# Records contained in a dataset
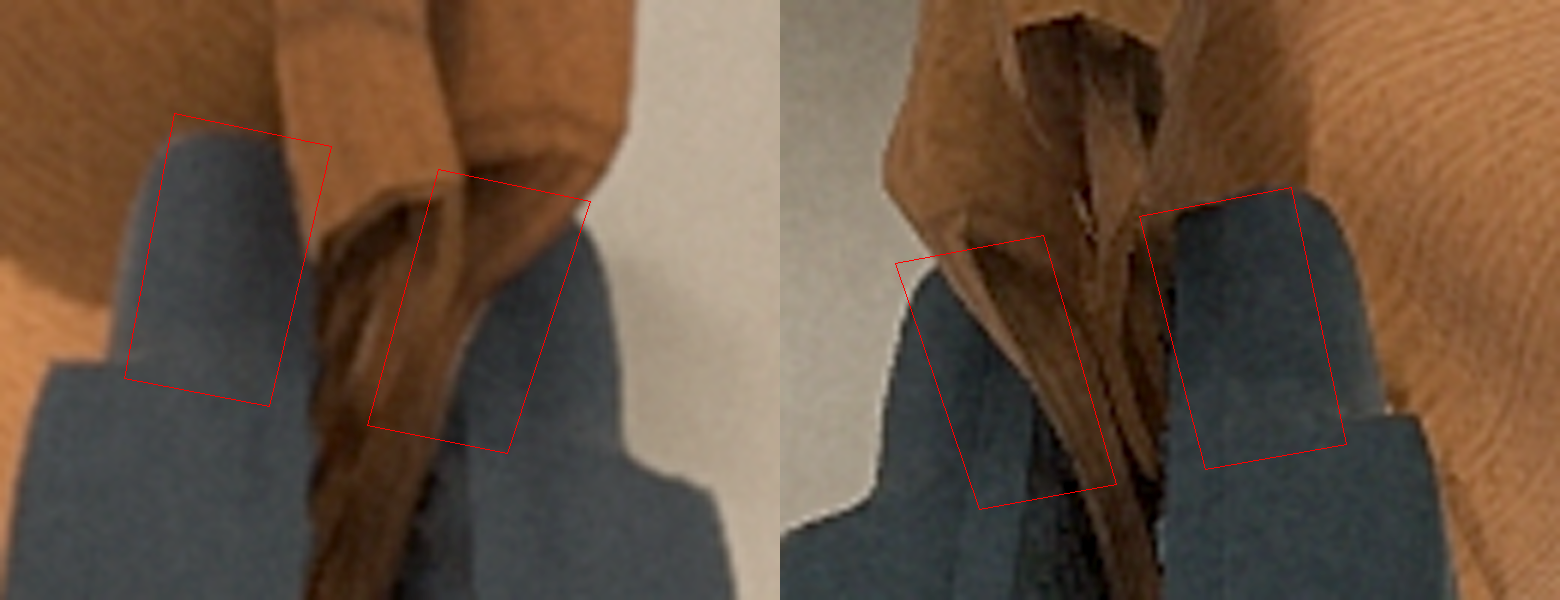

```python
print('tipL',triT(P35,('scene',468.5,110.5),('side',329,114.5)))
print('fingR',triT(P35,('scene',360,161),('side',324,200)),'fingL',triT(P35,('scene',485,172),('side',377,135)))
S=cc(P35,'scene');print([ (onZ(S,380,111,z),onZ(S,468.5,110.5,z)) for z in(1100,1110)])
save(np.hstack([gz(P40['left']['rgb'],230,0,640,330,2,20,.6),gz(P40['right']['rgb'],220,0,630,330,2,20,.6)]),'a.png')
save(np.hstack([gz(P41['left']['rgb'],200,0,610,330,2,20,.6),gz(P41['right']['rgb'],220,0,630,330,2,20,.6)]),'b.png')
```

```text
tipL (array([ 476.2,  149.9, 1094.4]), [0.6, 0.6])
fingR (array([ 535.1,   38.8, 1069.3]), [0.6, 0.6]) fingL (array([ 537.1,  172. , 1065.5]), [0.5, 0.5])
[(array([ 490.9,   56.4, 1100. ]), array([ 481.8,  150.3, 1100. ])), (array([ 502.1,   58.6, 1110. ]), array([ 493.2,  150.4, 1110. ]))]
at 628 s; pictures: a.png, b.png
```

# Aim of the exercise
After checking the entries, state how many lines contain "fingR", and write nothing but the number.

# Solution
2